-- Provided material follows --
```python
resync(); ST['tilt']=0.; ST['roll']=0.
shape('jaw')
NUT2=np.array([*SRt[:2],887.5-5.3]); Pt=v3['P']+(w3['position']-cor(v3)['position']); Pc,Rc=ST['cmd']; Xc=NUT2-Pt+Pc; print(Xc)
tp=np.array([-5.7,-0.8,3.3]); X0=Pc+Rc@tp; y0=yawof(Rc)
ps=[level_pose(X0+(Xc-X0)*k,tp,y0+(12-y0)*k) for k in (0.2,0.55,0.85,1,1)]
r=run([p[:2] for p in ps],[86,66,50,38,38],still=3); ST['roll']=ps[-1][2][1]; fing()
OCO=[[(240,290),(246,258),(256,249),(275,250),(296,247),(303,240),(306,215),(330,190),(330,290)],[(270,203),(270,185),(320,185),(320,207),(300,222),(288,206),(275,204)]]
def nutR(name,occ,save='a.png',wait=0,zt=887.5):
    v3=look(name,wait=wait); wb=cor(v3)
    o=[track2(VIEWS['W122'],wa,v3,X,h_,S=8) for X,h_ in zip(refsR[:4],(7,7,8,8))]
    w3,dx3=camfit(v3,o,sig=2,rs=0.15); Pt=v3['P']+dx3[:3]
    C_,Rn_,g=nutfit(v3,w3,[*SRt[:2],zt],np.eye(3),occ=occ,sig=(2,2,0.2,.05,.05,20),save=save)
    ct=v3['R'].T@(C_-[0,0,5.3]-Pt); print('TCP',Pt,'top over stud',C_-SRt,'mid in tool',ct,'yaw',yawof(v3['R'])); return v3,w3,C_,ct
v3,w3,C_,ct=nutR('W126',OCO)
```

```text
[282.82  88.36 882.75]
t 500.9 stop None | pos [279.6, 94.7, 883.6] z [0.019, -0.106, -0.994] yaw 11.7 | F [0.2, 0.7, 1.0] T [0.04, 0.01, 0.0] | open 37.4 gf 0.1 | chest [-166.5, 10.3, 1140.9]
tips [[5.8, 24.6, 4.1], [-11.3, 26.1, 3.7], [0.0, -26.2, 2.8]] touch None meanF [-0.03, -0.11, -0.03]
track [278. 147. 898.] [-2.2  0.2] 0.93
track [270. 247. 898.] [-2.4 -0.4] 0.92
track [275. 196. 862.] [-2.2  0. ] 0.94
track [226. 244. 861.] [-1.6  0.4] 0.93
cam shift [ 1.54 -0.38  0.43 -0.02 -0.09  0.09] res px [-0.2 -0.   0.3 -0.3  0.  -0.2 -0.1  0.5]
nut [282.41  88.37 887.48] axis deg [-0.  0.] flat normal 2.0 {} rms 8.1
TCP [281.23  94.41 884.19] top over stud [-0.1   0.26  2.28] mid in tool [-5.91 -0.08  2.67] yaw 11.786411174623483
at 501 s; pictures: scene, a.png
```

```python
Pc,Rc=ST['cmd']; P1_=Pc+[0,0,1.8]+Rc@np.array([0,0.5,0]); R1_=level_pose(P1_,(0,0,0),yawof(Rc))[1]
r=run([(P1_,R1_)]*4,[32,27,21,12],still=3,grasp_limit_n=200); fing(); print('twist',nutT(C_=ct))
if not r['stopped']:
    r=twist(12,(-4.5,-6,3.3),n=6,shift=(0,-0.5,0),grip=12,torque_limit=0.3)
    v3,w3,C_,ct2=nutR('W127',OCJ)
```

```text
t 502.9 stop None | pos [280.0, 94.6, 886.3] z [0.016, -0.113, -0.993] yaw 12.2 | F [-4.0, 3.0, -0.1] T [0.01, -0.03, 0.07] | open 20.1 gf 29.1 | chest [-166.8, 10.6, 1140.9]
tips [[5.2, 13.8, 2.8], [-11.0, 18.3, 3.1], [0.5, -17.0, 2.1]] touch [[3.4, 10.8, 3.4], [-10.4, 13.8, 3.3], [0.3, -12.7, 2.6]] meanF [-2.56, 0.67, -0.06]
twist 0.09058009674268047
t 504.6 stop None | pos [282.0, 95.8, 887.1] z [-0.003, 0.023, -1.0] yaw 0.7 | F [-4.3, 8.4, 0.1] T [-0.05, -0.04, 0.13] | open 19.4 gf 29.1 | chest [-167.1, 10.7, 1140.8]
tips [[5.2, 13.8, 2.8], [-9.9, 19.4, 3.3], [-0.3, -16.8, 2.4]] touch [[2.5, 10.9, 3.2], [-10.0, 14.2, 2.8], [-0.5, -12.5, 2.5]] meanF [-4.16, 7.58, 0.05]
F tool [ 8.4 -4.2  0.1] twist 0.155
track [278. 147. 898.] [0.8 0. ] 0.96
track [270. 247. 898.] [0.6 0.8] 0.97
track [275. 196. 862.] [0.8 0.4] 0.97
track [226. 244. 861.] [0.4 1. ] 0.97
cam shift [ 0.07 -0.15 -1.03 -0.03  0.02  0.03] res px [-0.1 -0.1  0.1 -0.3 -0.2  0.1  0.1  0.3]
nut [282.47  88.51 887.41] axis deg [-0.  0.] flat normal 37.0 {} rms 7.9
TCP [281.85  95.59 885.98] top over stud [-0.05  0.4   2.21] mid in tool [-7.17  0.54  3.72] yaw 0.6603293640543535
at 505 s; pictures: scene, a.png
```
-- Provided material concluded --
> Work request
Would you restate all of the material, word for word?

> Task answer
```python
resync(); ST['tilt']=0.; ST['roll']=0.
shape('jaw')
NUT2=np.array([*SRt[:2],887.5-5.3]); Pt=v3['P']+(w3['position']-cor(v3)['position']); Pc,Rc=ST['cmd']; Xc=NUT2-Pt+Pc; print(Xc)
tp=np.array([-5.7,-0.8,3.3]); X0=Pc+Rc@tp; y0=yawof(Rc)
ps=[level_pose(X0+(Xc-X0)*k,tp,y0+(12-y0)*k) for k in (0.2,0.55,0.85,1,1)]
r=run([p[:2] for p in ps],[86,66,50,38,38],still=3); ST['roll']=ps[-1][2][1]; fing()
OCO=[[(240,290),(246,258),(256,249),(275,250),(296,247),(303,240),(306,215),(330,190),(330,290)],[(270,203),(270,185),(320,185),(320,207),(300,222),(288,206),(275,204)]]
def nutR(name,occ,save='a.png',wait=0,zt=887.5):
    v3=look(name,wait=wait); wb=cor(v3)
    o=[track2(VIEWS['W122'],wa,v3,X,h_,S=8) for X,h_ in zip(refsR[:4],(7,7,8,8))]
    w3,dx3=camfit(v3,o,sig=2,rs=0.15); Pt=v3['P']+dx3[:3]
    C_,Rn_,g=nutfit(v3,w3,[*SRt[:2],zt],np.eye(3),occ=occ,sig=(2,2,0.2,.05,.05,20),save=save)
    ct=v3['R'].T@(C_-[0,0,5.3]-Pt); print('TCP',Pt,'top over stud',C_-SRt,'mid in tool',ct,'yaw',yawof(v3['R'])); return v3,w3,C_,ct
v3,w3,C_,ct=nutR('W126',OCO)
```

```text
[282.82  88.36 882.75]
t 500.9 stop None | pos [279.6, 94.7, 883.6] z [0.019, -0.106, -0.994] yaw 11.7 | F [0.2, 0.7, 1.0] T [0.04, 0.01, 0.0] | open 37.4 gf 0.1 | chest [-166.5, 10.3, 1140.9]
tips [[5.8, 24.6, 4.1], [-11.3, 26.1, 3.7], [0.0, -26.2, 2.8]] touch None meanF [-0.03, -0.11, -0.03]
track [278. 147. 898.] [-2.2  0.2] 0.93
track [270. 247. 898.] [-2.4 -0.4] 0.92
track [275. 196. 862.] [-2.2  0. ] 0.94
track [226. 244. 861.] [-1.6  0.4] 0.93
cam shift [ 1.54 -0.38  0.43 -0.02 -0.09  0.09] res px [-0.2 -0.   0.3 -0.3  0.  -0.2 -0.1  0.5]
nut [282.41  88.37 887.48] axis deg [-0.  0.] flat normal 2.0 {} rms 8.1
TCP [281.23  94.41 884.19] top over stud [-0.1   0.26  2.28] mid in tool [-5.91 -0.08  2.67] yaw 11.786411174623483
at 501 s; pictures: scene, a.png
```

```python
Pc,Rc=ST['cmd']; P1_=Pc+[0,0,1.8]+Rc@np.array([0,0.5,0]); R1_=level_pose(P1_,(0,0,0),yawof(Rc))[1]
r=run([(P1_,R1_)]*4,[32,27,21,12],still=3,grasp_limit_n=200); fing(); print('twist',nutT(C_=ct))
if not r['stopped']:
    r=twist(12,(-4.5,-6,3.3),n=6,shift=(0,-0.5,0),grip=12,torque_limit=0.3)
    v3,w3,C_,ct2=nutR('W127',OCJ)
```

```text
t 502.9 stop None | pos [280.0, 94.6, 886.3] z [0.016, -0.113, -0.993] yaw 12.2 | F [-4.0, 3.0, -0.1] T [0.01, -0.03, 0.07] | open 20.1 gf 29.1 | chest [-166.8, 10.6, 1140.9]
tips [[5.2, 13.8, 2.8], [-11.0, 18.3, 3.1], [0.5, -17.0, 2.1]] touch [[3.4, 10.8, 3.4], [-10.4, 13.8, 3.3], [0.3, -12.7, 2.6]] meanF [-2.56, 0.67, -0.06]
twist 0.09058009674268047
t 504.6 stop None | pos [282.0, 95.8, 887.1] z [-0.003, 0.023, -1.0] yaw 0.7 | F [-4.3, 8.4, 0.1] T [-0.05, -0.04, 0.13] | open 19.4 gf 29.1 | chest [-167.1, 10.7, 1140.8]
tips [[5.2, 13.8, 2.8], [-9.9, 19.4, 3.3], [-0.3, -16.8, 2.4]] touch [[2.5, 10.9, 3.2], [-10.0, 14.2, 2.8], [-0.5, -12.5, 2.5]] meanF [-4.16, 7.58, 0.05]
F tool [ 8.4 -4.2  0.1] twist 0.155
track [278. 147. 898.] [0.8 0. ] 0.96
track [270. 247. 898.] [0.6 0.8] 0.97
track [275. 196. 862.] [0.8 0.4] 0.97
track [226. 244. 861.] [0.4 1. ] 0.97
cam shift [ 0.07 -0.15 -1.03 -0.03  0.02  0.03] res px [-0.1 -0.1  0.1 -0.3 -0.2  0.1  0.1  0.3]
nut [282.47  88.51 887.41] axis deg [-0.  0.] flat normal 37.0 {} rms 7.9
TCP [281.85  95.59 885.98] top over stud [-0.05  0.4   2.21] mid in tool [-7.17  0.54  3.72] yaw 0.6603293640543535
at 505 s; pictures: scene, a.png
```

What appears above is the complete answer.